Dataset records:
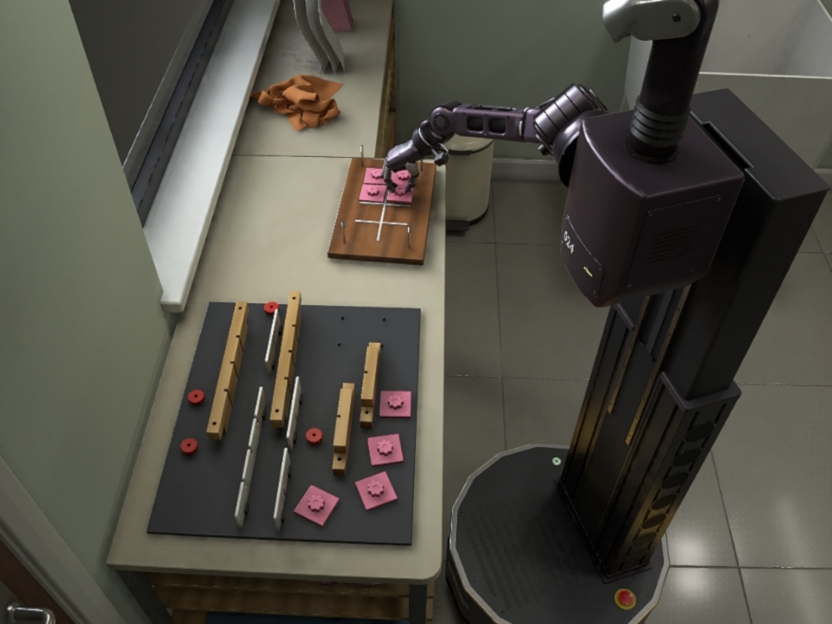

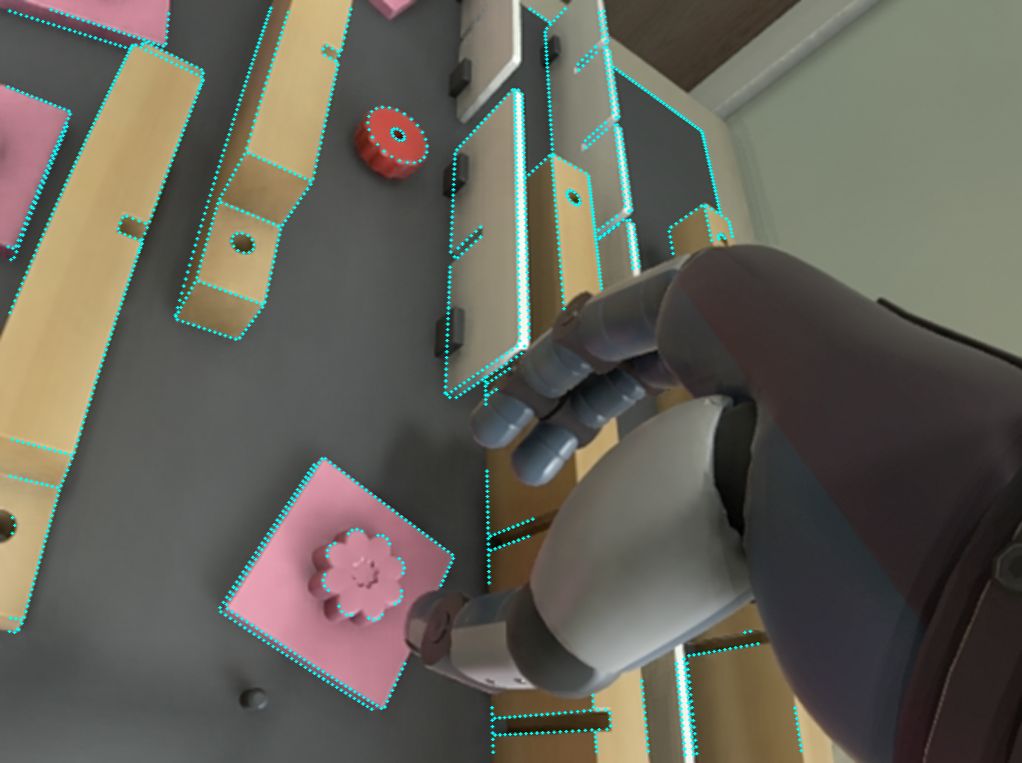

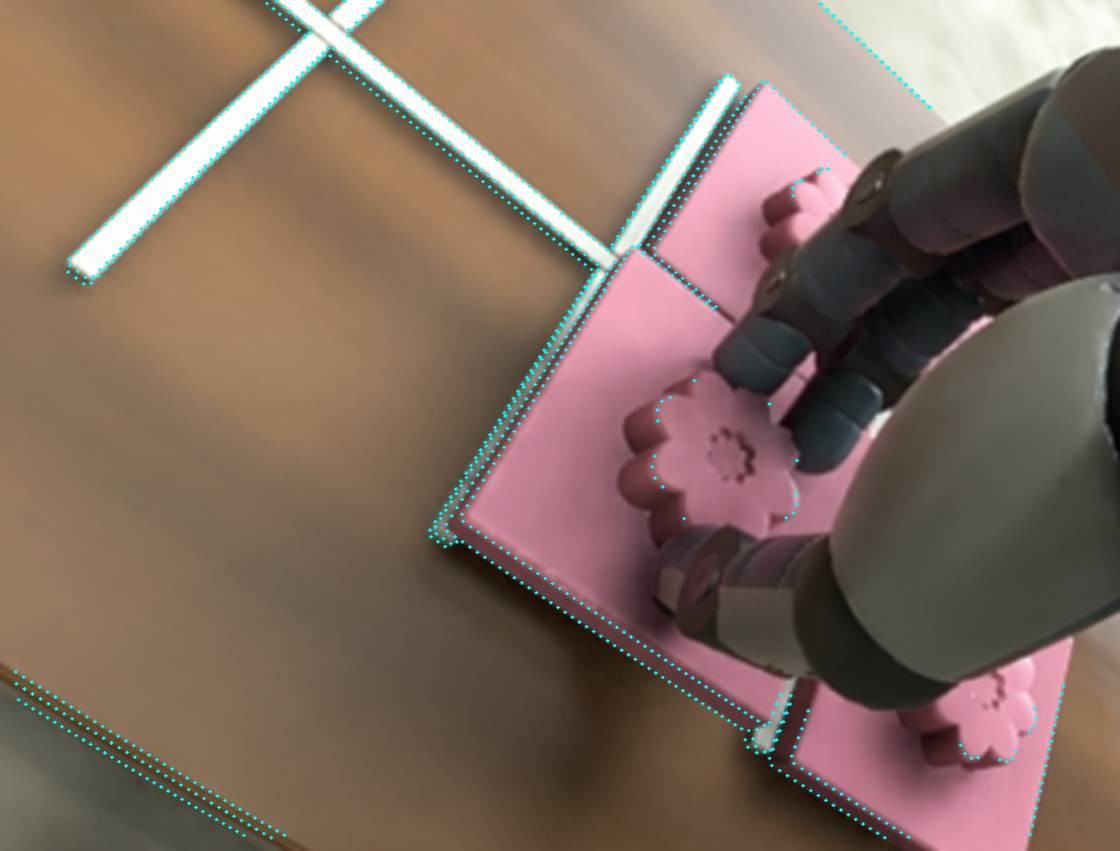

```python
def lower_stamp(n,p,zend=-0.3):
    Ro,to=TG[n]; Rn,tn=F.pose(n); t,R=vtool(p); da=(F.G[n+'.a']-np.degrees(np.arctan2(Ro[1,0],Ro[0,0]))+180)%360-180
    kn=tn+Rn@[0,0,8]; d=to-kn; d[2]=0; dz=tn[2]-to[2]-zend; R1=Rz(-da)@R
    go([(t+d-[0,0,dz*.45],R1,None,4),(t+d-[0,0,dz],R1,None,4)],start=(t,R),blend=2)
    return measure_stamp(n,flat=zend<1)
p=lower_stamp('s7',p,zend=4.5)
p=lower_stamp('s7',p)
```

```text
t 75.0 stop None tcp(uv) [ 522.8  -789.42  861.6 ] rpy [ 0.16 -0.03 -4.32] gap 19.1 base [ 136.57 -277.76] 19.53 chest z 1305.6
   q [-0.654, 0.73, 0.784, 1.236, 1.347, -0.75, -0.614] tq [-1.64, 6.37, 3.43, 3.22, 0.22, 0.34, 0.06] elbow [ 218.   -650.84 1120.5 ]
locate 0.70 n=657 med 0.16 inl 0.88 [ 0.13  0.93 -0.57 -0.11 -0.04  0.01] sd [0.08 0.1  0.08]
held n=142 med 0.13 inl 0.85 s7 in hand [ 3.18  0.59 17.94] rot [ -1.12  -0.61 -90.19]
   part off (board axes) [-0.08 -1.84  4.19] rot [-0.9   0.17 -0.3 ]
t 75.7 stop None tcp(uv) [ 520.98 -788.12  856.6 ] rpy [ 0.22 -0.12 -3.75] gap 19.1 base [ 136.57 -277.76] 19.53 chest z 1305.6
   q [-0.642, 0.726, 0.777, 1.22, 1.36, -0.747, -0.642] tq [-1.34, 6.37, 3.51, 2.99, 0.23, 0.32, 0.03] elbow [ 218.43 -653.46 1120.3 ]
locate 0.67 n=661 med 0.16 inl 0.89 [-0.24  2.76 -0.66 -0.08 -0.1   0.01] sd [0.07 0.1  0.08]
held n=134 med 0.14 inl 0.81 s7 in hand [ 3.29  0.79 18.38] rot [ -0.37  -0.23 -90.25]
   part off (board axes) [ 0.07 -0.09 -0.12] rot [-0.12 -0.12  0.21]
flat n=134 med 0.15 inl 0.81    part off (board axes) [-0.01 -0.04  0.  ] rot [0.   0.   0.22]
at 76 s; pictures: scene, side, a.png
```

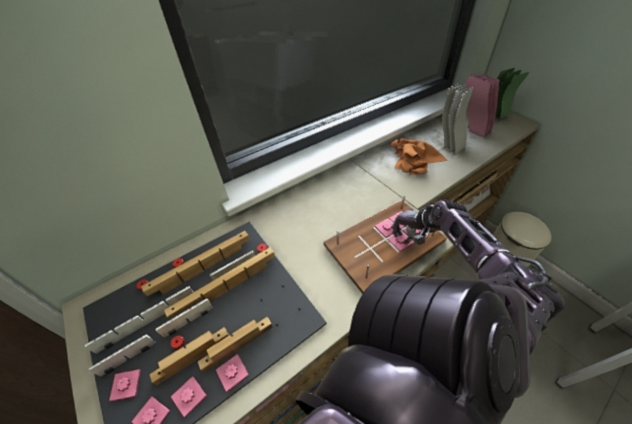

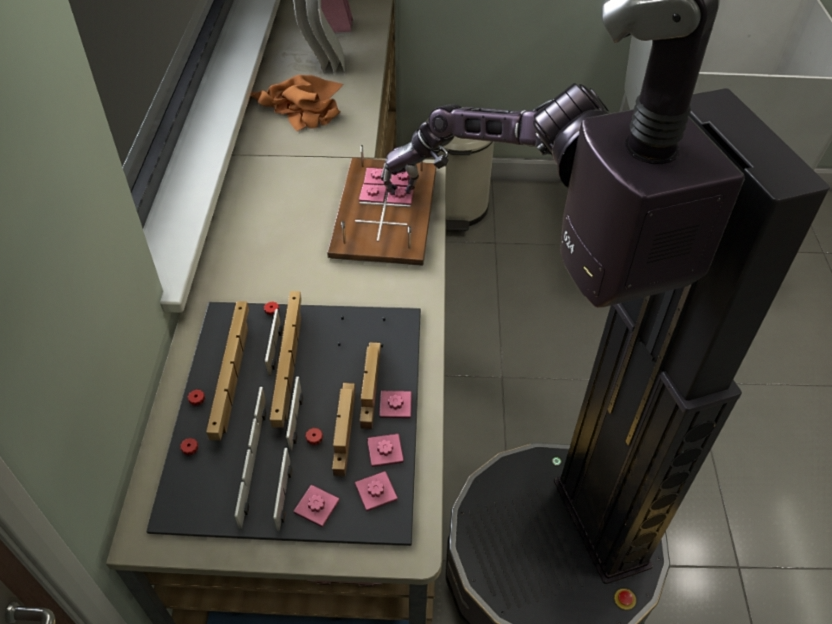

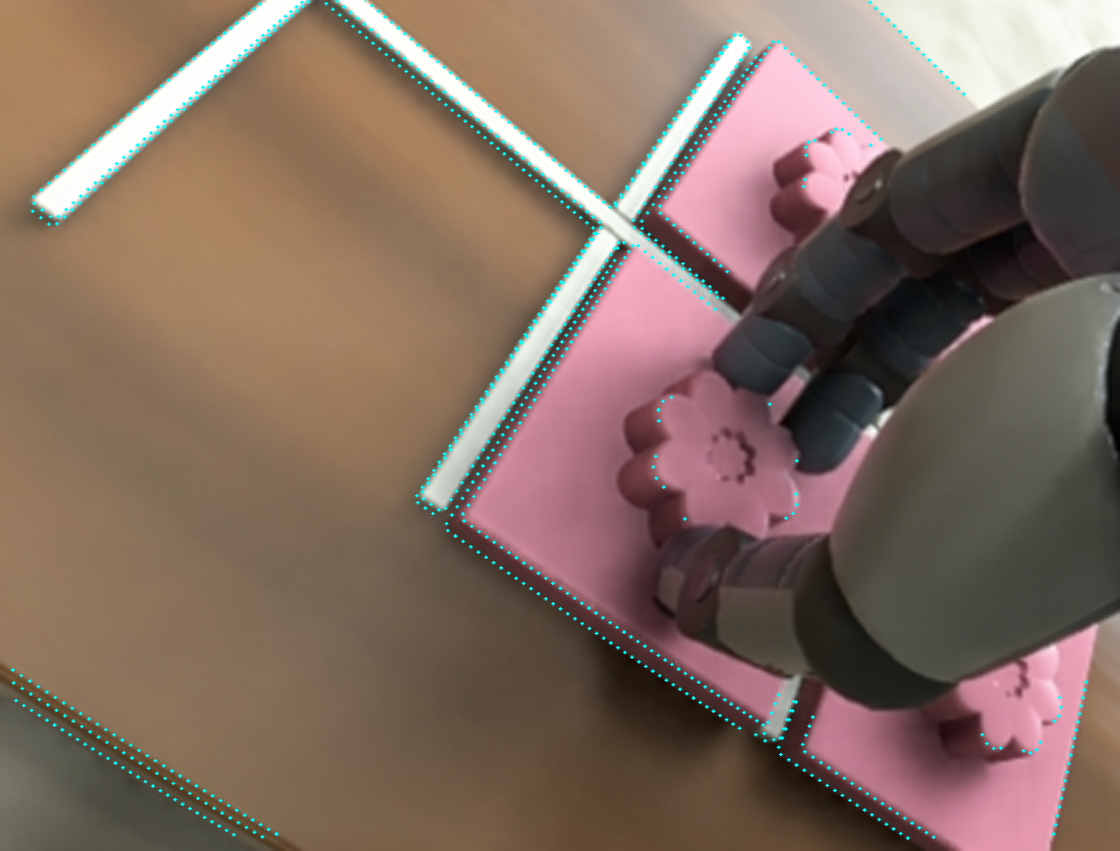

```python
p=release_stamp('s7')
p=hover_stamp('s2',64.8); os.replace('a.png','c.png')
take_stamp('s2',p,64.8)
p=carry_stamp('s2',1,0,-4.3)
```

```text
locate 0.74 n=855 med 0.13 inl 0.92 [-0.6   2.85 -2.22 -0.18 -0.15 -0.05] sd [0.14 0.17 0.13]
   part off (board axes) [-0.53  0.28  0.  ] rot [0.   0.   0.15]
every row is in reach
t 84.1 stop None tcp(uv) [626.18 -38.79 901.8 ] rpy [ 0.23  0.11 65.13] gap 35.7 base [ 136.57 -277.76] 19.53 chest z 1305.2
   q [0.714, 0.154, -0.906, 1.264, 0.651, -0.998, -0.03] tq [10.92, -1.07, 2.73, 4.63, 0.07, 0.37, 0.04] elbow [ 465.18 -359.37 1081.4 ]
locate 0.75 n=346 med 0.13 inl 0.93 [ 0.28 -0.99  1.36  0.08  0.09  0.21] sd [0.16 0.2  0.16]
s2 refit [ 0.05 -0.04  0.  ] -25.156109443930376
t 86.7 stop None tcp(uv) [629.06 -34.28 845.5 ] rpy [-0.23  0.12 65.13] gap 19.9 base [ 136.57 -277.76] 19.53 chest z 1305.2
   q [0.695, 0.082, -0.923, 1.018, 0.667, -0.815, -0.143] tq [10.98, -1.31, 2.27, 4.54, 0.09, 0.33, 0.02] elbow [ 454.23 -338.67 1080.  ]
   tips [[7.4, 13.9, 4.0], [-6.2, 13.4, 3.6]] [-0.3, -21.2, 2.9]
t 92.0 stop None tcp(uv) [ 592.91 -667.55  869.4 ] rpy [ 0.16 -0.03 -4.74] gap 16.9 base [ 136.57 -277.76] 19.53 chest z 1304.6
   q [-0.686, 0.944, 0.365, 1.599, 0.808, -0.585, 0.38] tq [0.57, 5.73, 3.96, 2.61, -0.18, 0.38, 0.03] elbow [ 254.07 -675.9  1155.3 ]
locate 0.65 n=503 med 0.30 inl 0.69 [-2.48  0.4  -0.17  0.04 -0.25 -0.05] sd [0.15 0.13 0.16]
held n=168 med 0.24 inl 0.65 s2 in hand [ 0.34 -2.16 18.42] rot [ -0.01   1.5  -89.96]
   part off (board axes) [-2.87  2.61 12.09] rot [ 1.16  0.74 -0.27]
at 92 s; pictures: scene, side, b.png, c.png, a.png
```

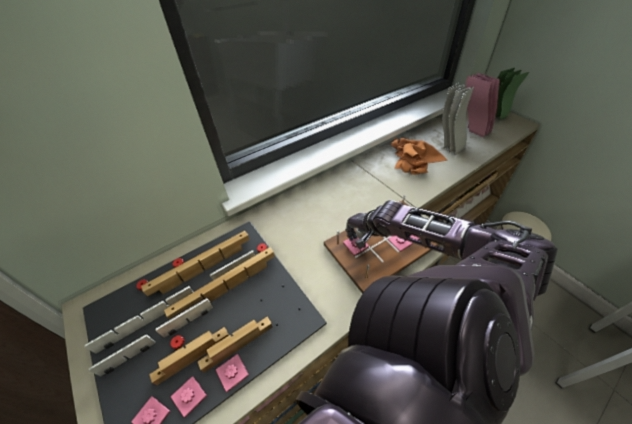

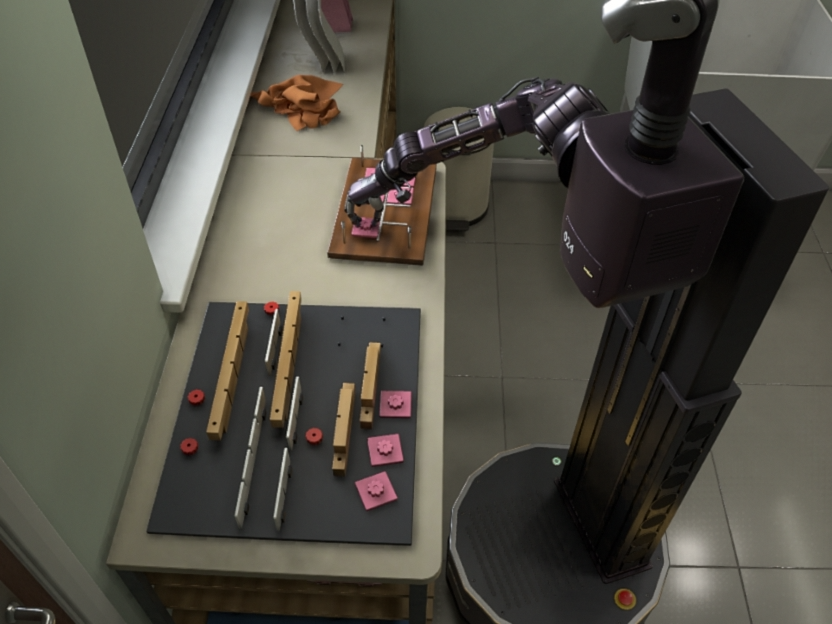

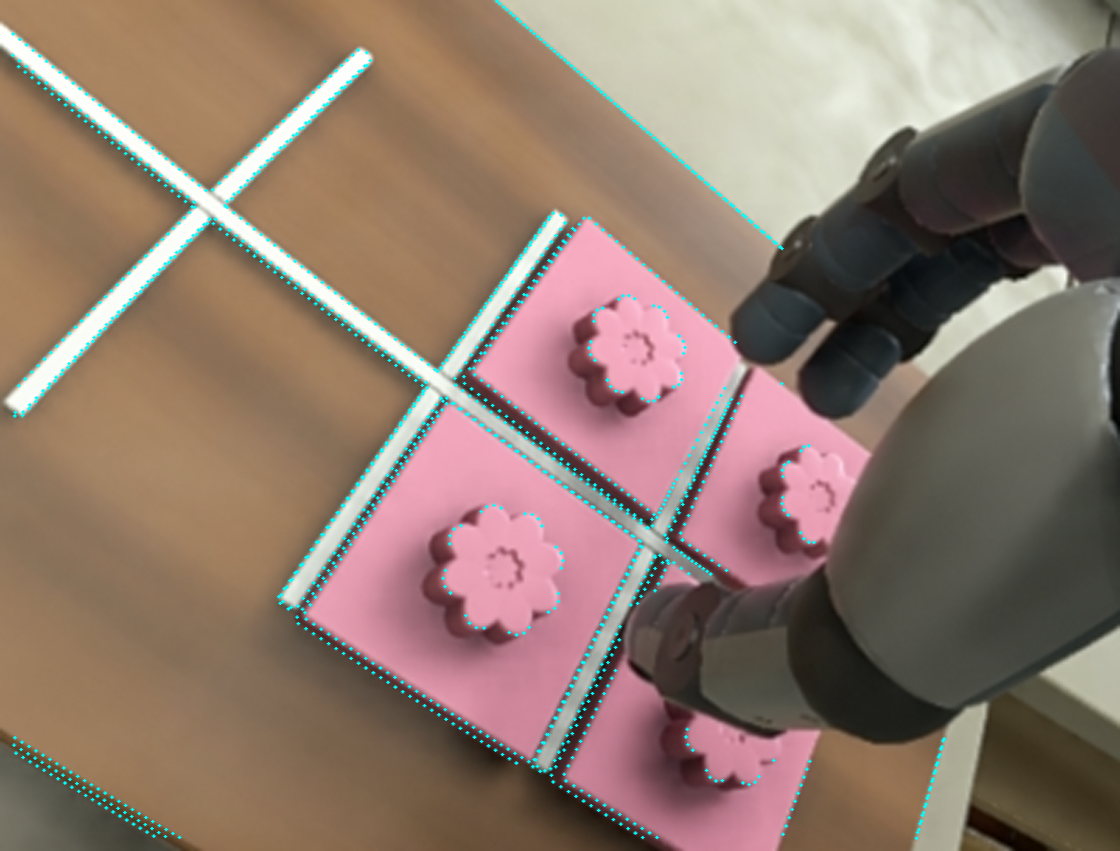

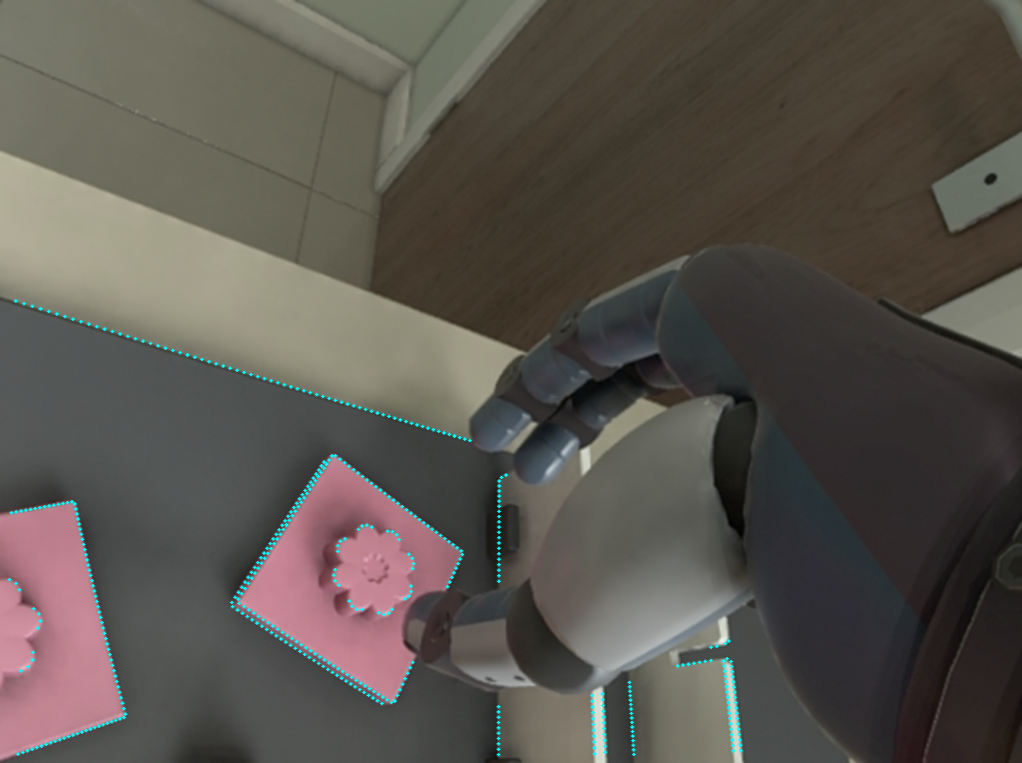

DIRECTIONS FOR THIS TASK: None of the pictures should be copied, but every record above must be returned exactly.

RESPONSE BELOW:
```python
def lower_stamp(n,p,zend=-0.3):
    Ro,to=TG[n]; Rn,tn=F.pose(n); t,R=vtool(p); da=(F.G[n+'.a']-np.degrees(np.arctan2(Ro[1,0],Ro[0,0]))+180)%360-180
    kn=tn+Rn@[0,0,8]; d=to-kn; d[2]=0; dz=tn[2]-to[2]-zend; R1=Rz(-da)@R
    go([(t+d-[0,0,dz*.45],R1,None,4),(t+d-[0,0,dz],R1,None,4)],start=(t,R),blend=2)
    return measure_stamp(n,flat=zend<1)
p=lower_stamp('s7',p,zend=4.5)
p=lower_stamp('s7',p)
```

```text
t 75.0 stop None tcp(uv) [ 522.8  -789.42  861.6 ] rpy [ 0.16 -0.03 -4.32] gap 19.1 base [ 136.57 -277.76] 19.53 chest z 1305.6
   q [-0.654, 0.73, 0.784, 1.236, 1.347, -0.75, -0.614] tq [-1.64, 6.37, 3.43, 3.22, 0.22, 0.34, 0.06] elbow [ 218.   -650.84 1120.5 ]
locate 0.70 n=657 med 0.16 inl 0.88 [ 0.13  0.93 -0.57 -0.11 -0.04  0.01] sd [0.08 0.1  0.08]
held n=142 med 0.13 inl 0.85 s7 in hand [ 3.18  0.59 17.94] rot [ -1.12  -0.61 -90.19]
   part off (board axes) [-0.08 -1.84  4.19] rot [-0.9   0.17 -0.3 ]
t 75.7 stop None tcp(uv) [ 520.98 -788.12  856.6 ] rpy [ 0.22 -0.12 -3.75] gap 19.1 base [ 136.57 -277.76] 19.53 chest z 1305.6
   q [-0.642, 0.726, 0.777, 1.22, 1.36, -0.747, -0.642] tq [-1.34, 6.37, 3.51, 2.99, 0.23, 0.32, 0.03] elbow [ 218.43 -653.46 1120.3 ]
locate 0.67 n=661 med 0.16 inl 0.89 [-0.24  2.76 -0.66 -0.08 -0.1   0.01] sd [0.07 0.1  0.08]
held n=134 med 0.14 inl 0.81 s7 in hand [ 3.29  0.79 18.38] rot [ -0.37  -0.23 -90.25]
   part off (board axes) [ 0.07 -0.09 -0.12] rot [-0.12 -0.12  0.21]
flat n=134 med 0.15 inl 0.81    part off (board axes) [-0.01 -0.04  0.  ] rot [0.   0.   0.22]
at 76 s; pictures: scene, side, a.png
```




```python
p=release_stamp('s7')
p=hover_stamp('s2',64.8); os.replace('a.png','c.png')
take_stamp('s2',p,64.8)
p=carry_stamp('s2',1,0,-4.3)
```

```text
locate 0.74 n=855 med 0.13 inl 0.92 [-0.6   2.85 -2.22 -0.18 -0.15 -0.05] sd [0.14 0.17 0.13]
   part off (board axes) [-0.53  0.28  0.  ] rot [0.   0.   0.15]
every row is in reach
t 84.1 stop None tcp(uv) [626.18 -38.79 901.8 ] rpy [ 0.23  0.11 65.13] gap 35.7 base [ 136.57 -277.76] 19.53 chest z 1305.2
   q [0.714, 0.154, -0.906, 1.264, 0.651, -0.998, -0.03] tq [10.92, -1.07, 2.73, 4.63, 0.07, 0.37, 0.04] elbow [ 465.18 -359.37 1081.4 ]
locate 0.75 n=346 med 0.13 inl 0.93 [ 0.28 -0.99  1.36  0.08  0.09  0.21] sd [0.16 0.2  0.16]
s2 refit [ 0.05 -0.04  0.  ] -25.156109443930376
t 86.7 stop None tcp(uv) [629.06 -34.28 845.5 ] rpy [-0.23  0.12 65.13] gap 19.9 base [ 136.57 -277.76] 19.53 chest z 1305.2
   q [0.695, 0.082, -0.923, 1.018, 0.667, -0.815, -0.143] tq [10.98, -1.31, 2.27, 4.54, 0.09, 0.33, 0.02] elbow [ 454.23 -338.67 1080.  ]
   tips [[7.4, 13.9, 4.0], [-6.2, 13.4, 3.6]] [-0.3, -21.2, 2.9]
t 92.0 stop None tcp(uv) [ 592.91 -667.55  869.4 ] rpy [ 0.16 -0.03 -4.74] gap 16.9 base [ 136.57 -277.76] 19.53 chest z 1304.6
   q [-0.686, 0.944, 0.365, 1.599, 0.808, -0.585, 0.38] tq [0.57, 5.73, 3.96, 2.61, -0.18, 0.38, 0.03] elbow [ 254.07 -675.9  1155.3 ]
locate 0.65 n=503 med 0.30 inl 0.69 [-2.48  0.4  -0.17  0.04 -0.25 -0.05] sd [0.15 0.13 0.16]
held n=168 med 0.24 inl 0.65 s2 in hand [ 0.34 -2.16 18.42] rot [ -0.01   1.5  -89.96]
   part off (board axes) [-2.87  2.61 12.09] rot [ 1.16  0.74 -0.27]
at 92 s; pictures: scene, side, b.png, c.png, a.png
```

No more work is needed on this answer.